Culture Vulture: Elizabeth Smart creates a stir at D.C. correspondent's dinner
This is an archived article that was published on sltrib.com in 2005, and information in the article may be outdated. It is provided only for personal research purposes and may not be reprinted.

Elizabeth Smart, who was kidnapped from her Salt Lake City bedroom three years ago next month, caused a stir Saturday night when she appeared at the annual White House Correspondents' dinner in Washington, D.C. The Utah teen and her parents were there as guests of People magazine, which named her one of its "50 Most Beautiful People" in its current special issue.

Elizabeth, 17, joined Jane Fonda, Richard Gere, first lady Laura Bush and hundreds of journalist slobs at the dinner, held at a Washington hotel. She wore a sequined red sleeveless dress and, according to witnesses, looked tall in her heels. Her mother, Lois, wore a cream-colored evening gown; this being a formal shindig, her dad, Ed, sported a tux.

"Is it just me, or is it weird that she's here?" asked one appalled father at the event, according to a gossip column in Monday's Washington Post.

"No, it's officially weird," responded the Post columnist.

The current People, which hit newsstands Friday, features a full-page photo of Smart, her blonde hair styled with wavy curls, posing in her home next to her now-famous harp.

"It's a nice thing to have happen to her at this time," Ed Smart told The Associated Press about his daughter being named on the magazine's "Most Beautiful People" list. "She was, of course, surprised. It was great for her self-image."

The accompanying People text includes Elizabeth's tips on playing the harp ("You have to have short fingernails or they'd just break off, and you can't wear red polish - it looks like your fingers are bleeding"). Smart adds that all the indoor harp-practicing makes her "pale in the summer," but that's OK because she'd "rather take care of my skin."
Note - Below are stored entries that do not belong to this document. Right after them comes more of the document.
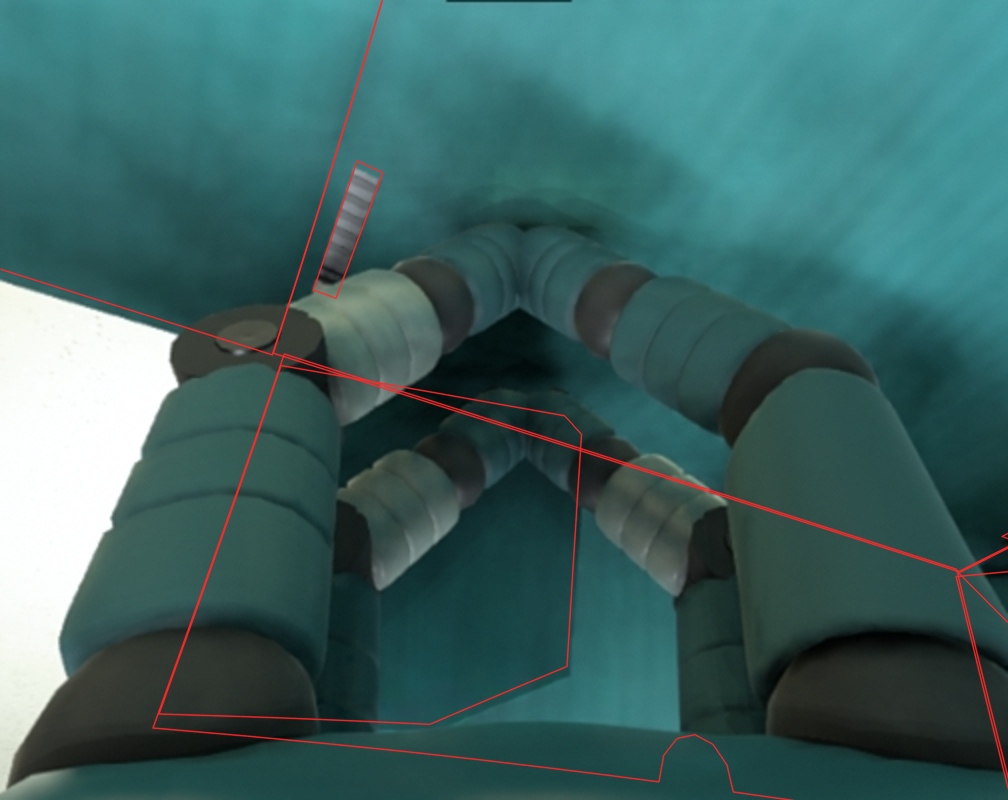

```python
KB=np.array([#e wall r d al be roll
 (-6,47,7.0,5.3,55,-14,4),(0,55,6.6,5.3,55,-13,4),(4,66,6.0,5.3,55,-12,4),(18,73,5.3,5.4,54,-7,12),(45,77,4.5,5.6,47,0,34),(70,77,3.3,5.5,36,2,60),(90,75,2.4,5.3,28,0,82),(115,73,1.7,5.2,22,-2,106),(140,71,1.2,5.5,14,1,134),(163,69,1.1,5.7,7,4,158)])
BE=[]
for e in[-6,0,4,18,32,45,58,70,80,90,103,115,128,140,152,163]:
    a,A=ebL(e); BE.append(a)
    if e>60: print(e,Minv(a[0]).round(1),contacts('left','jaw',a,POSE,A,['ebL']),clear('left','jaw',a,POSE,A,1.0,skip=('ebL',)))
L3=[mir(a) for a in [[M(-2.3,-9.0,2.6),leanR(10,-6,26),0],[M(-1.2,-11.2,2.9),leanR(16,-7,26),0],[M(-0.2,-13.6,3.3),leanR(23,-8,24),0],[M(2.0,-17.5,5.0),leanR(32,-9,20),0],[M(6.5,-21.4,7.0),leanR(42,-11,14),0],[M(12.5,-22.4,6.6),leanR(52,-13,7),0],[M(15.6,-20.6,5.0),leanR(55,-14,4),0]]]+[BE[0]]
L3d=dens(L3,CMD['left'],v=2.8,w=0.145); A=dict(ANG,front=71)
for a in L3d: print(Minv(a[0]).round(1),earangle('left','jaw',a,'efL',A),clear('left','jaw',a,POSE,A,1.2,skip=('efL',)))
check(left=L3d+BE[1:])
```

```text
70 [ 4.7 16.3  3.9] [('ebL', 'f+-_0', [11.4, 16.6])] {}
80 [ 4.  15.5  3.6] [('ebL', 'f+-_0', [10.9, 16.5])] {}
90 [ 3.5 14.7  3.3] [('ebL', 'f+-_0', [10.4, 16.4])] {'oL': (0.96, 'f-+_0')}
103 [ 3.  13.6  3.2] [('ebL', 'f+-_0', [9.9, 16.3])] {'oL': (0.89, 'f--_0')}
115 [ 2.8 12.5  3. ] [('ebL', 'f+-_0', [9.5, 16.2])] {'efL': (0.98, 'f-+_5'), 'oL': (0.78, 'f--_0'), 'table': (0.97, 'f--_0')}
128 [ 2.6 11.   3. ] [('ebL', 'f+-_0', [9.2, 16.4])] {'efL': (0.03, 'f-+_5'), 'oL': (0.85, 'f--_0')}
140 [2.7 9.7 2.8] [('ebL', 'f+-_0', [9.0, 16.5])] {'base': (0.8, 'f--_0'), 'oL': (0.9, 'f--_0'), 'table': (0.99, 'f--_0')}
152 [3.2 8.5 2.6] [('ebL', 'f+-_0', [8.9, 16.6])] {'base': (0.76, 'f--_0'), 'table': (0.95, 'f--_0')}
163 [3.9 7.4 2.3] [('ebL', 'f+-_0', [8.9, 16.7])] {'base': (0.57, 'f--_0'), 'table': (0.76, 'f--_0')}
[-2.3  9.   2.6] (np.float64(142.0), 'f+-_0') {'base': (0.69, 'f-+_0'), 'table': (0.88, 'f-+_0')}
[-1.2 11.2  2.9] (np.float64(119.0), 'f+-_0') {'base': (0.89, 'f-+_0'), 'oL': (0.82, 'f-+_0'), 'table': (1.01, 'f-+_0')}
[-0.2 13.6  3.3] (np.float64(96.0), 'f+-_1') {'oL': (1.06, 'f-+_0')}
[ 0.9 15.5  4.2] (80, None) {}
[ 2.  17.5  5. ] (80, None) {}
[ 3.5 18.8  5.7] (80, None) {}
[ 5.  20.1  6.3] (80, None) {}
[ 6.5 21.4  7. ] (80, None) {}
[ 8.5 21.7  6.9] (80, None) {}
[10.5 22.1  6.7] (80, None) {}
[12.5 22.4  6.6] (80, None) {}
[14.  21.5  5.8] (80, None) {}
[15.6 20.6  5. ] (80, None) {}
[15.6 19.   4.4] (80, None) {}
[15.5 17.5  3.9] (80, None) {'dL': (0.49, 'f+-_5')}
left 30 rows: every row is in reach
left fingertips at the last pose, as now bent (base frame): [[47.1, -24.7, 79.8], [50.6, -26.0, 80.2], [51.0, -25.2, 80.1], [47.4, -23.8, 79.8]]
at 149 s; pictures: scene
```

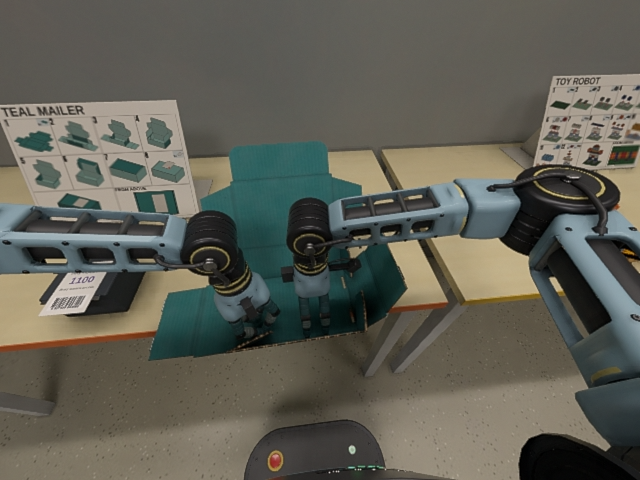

Hard-hitting questioners, those People reporters. What, no queries about her makeup, her hobbies or her pets?

I'll take know-it-all geeks for $500, Alex! "Saturday's Voyeur," the Salt Lake Acting Company's annual stage spoof of the year in Utah news and culture, opens next month. But let's be honest: These past 12 months, lacking such rich fodder as Olympic bribery scandals or strip clubs in the shadow of Temple Square, have been rather dull. (And, if you're a liberal or a Bush-hater, depressing.) So the show's creators, who write "Voyeur" from scratch each spring, have a challenge on their hands this year.

Then again, we should know by now never to underestimate the inventive satirical minds of co-writers Nancy Borgenicht and Allen Nevins. Word is that "Voyeur '05" features a hip-hop theme and will lampoon "Jeopardy!" champ Ken Jennings.

Sticking around: To the annals of obsessively observed anniversaries, add this one: The Post-it Note is 25. Yup, those sticky yellow squares, which cover your desk until they lose their impact by blending in with the rest of your clutter, are a quarter-century old.

To celebrate this historic milestone, the fine folks at 3M sent us these Post-it Note fun facts:

* Post-it Notes in China and Japan are narrow strips to accommodate their citizens' vertical style of writing.

* A Post-it Note featuring a charcoal-and-pastel drawing once sold during an online auction for $925.

* A 1998 workplace survey found that the average U.S. professional received 11 messages on Post-it Notes each day. (Of course, that was before everyone communicated via e-mail.)

* Airport ground crews in Minneapolis in 1996 once discovered a Post-it Note stuck to the nose of a plane after its flight from Las Vegas. The note, which was intended for the Las Vegas ground crew, survived speeds of 500 mph and temperatures of minus 56 degrees.